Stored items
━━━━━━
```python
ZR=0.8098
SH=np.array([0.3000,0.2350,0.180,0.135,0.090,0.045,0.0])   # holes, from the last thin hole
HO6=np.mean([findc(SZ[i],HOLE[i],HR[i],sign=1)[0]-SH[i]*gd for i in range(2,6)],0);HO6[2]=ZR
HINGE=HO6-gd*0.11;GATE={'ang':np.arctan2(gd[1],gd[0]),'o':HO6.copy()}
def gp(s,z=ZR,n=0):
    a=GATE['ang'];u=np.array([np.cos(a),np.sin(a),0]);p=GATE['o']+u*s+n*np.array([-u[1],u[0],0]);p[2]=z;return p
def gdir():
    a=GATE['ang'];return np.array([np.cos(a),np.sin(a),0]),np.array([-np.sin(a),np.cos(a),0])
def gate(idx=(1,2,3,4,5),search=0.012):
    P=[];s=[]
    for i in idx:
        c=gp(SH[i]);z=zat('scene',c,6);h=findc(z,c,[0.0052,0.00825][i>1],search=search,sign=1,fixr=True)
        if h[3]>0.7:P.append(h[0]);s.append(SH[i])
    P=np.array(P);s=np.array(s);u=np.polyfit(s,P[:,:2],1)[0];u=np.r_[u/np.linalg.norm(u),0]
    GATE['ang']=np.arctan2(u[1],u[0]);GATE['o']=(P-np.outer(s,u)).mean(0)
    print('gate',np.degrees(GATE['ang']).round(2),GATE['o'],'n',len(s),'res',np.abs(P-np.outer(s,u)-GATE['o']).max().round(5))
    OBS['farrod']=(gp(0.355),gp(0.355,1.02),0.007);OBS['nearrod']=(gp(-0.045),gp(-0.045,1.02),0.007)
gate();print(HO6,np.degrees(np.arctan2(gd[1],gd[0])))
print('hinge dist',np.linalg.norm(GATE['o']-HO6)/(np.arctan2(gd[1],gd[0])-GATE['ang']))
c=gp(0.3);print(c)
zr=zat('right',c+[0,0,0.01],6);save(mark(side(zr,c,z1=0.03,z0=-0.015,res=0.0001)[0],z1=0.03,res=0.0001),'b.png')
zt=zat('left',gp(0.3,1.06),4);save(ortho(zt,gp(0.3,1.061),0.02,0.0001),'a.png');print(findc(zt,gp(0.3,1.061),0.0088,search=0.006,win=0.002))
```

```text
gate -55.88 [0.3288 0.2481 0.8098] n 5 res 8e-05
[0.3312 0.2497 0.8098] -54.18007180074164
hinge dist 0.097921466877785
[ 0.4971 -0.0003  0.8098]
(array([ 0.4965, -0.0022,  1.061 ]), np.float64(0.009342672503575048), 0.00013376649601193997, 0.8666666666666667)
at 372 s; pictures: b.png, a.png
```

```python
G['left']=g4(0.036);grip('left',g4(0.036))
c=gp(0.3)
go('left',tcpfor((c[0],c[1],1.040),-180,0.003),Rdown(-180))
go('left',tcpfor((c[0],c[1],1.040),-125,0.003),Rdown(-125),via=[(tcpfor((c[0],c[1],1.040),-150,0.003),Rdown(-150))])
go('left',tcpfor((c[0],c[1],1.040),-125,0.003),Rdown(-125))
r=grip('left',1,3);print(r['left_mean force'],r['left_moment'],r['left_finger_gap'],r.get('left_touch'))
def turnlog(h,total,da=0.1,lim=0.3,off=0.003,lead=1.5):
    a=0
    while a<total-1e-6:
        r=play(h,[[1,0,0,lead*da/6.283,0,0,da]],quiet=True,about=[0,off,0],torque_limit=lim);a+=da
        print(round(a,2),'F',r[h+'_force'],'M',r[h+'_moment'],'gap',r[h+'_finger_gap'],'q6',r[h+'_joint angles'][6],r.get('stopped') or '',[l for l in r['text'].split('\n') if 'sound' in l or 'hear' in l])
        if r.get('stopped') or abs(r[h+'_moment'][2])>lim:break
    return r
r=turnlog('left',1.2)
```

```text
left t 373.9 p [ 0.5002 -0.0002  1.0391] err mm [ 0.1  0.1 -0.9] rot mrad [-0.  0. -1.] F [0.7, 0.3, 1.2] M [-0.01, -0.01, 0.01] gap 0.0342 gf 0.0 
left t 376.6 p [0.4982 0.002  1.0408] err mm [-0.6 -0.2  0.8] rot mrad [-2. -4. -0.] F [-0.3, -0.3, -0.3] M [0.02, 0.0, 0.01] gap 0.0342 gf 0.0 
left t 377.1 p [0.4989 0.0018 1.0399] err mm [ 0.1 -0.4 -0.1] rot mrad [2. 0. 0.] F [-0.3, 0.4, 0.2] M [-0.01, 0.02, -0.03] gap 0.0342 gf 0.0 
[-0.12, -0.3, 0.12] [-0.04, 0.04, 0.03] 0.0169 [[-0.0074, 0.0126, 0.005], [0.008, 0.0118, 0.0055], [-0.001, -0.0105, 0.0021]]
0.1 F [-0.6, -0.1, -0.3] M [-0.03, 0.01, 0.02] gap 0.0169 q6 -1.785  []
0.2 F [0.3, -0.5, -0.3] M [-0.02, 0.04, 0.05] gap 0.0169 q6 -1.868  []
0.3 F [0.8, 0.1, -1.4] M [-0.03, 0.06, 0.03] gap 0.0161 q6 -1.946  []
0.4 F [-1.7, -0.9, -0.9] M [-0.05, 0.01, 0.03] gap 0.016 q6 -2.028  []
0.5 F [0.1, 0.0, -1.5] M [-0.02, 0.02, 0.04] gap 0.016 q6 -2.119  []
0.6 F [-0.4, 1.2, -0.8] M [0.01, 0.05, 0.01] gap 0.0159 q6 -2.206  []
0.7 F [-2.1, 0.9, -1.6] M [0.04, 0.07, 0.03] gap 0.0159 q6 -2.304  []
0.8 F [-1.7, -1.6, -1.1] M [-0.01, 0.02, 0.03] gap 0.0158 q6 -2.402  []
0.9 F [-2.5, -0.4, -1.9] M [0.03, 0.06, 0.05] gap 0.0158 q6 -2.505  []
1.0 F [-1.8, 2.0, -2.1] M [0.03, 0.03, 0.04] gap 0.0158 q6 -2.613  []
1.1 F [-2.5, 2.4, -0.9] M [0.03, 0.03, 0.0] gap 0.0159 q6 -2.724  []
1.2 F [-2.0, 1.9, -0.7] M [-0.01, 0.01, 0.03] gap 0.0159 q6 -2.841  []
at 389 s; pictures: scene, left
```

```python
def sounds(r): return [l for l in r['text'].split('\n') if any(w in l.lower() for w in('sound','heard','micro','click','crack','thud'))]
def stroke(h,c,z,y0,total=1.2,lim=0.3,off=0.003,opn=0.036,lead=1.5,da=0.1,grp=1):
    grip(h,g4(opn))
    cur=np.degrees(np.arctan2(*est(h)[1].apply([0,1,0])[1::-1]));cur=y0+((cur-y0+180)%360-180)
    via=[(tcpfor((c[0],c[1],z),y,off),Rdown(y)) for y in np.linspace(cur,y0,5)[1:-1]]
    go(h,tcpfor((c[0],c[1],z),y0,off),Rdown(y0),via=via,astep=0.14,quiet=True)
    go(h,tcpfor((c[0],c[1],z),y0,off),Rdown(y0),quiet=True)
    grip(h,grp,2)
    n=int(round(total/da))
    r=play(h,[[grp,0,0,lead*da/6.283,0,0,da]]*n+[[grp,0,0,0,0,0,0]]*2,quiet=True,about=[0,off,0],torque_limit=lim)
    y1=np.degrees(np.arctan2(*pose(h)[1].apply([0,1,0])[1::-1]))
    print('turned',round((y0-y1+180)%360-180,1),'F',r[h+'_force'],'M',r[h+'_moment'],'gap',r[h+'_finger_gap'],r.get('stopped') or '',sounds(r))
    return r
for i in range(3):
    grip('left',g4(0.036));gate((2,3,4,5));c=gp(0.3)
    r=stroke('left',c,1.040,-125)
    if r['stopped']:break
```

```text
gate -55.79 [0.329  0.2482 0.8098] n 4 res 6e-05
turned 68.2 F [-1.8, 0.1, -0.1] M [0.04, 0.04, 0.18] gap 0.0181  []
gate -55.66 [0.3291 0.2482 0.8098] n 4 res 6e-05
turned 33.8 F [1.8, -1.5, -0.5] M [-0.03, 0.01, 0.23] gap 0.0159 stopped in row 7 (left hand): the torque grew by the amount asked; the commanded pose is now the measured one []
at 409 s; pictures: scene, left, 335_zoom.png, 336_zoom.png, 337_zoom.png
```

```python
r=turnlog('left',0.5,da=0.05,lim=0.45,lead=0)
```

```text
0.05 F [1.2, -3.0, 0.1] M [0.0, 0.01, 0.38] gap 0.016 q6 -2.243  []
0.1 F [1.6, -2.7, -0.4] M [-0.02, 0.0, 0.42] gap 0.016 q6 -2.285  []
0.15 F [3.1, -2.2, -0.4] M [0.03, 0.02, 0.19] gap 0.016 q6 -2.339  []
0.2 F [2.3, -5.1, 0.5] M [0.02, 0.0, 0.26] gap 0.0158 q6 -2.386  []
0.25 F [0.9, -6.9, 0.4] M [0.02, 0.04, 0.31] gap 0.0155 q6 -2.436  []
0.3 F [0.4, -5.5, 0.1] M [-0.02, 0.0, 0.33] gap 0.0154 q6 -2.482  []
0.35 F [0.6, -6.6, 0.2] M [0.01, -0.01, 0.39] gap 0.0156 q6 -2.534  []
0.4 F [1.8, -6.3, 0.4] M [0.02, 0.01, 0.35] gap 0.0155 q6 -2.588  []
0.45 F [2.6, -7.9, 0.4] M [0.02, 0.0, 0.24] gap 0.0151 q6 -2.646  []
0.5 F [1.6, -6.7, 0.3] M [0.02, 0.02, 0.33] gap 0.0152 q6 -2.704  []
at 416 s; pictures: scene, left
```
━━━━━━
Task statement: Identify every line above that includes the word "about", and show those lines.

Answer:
        r=play(h,[[1,0,0,lead*da/6.283,0,0,da]],quiet=True,about=[0,off,0],torque_limit=lim);a+=da
    r=play(h,[[grp,0,0,lead*da/6.283,0,0,da]]*n+[[grp,0,0,0,0,0,0]]*2,quiet=True,about=[0,off,0],torque_limit=lim)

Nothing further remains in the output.